Is it always possible to always choose coordinates so that the curvature is locally zero?

Question

I would have thought that this was completely possible as manifolds are so "soft" and the only problems would have been global ones (like Gauss Bonnett etc). But I've never seen the phrase "of course it is always possible to find coordinites in an some open neighbourhood around a point so that the curvature is zero". Also people seem to be very excited about normal coordinites as they have vanishing curvature at a single point, so now I am starting to suspect perhaps it is NOT true. But maybe it is and it's just not very useful so nobody cares. Thoughts?
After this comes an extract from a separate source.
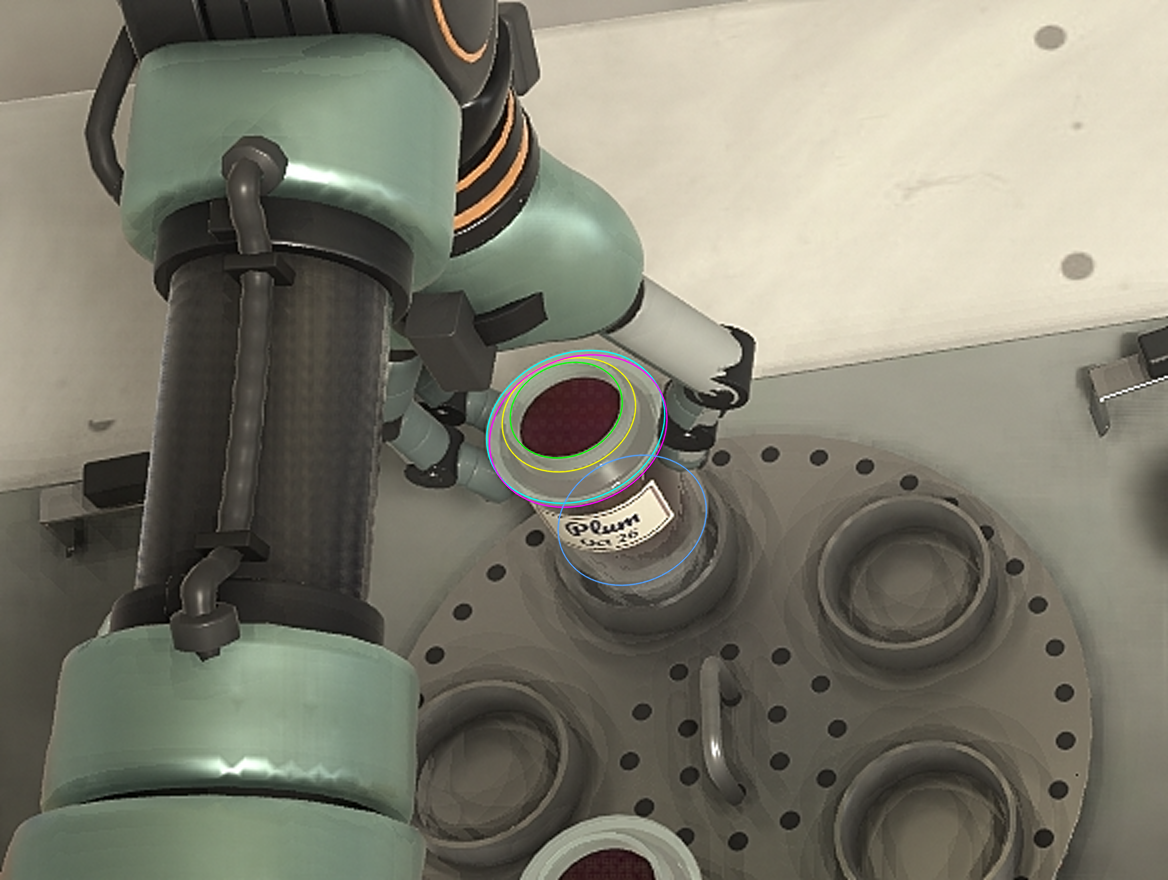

Edit: I initially thought that vanishing christoffel symbols implied vanishing curvature but this is not true at all. As pointed out in comments it is the christoffel symbols that vanish NOT the curvature.

Answer 1

No, this is not possible. The curvature (tensor and it's derived quantities) are either intrinsic geometric quantities, i.e. they are preserved by coordinate changes, or extrinsic ones (depend on an embedding into an ambient manifold), but here the same statement holds.

Answer 2

The "softness" of the manifolds guarantees that given a smooth manifold $M$ and a point $p \in M$, you can always choose a Riemannian metric $g$ such that $p$ has a flat open neighborhood (and in particular, with respect to any choice of coordinates around $p$, the curvature tensor will be zero). This can't always be done globally just like you said because of topological restrictions.

However, like Thomas wrote, if you start with a Riemannian manifold $(M,g)$ and hold the metric fixed, you can't generally choose local coordinate systems with respect to which the curvature tensor is zero.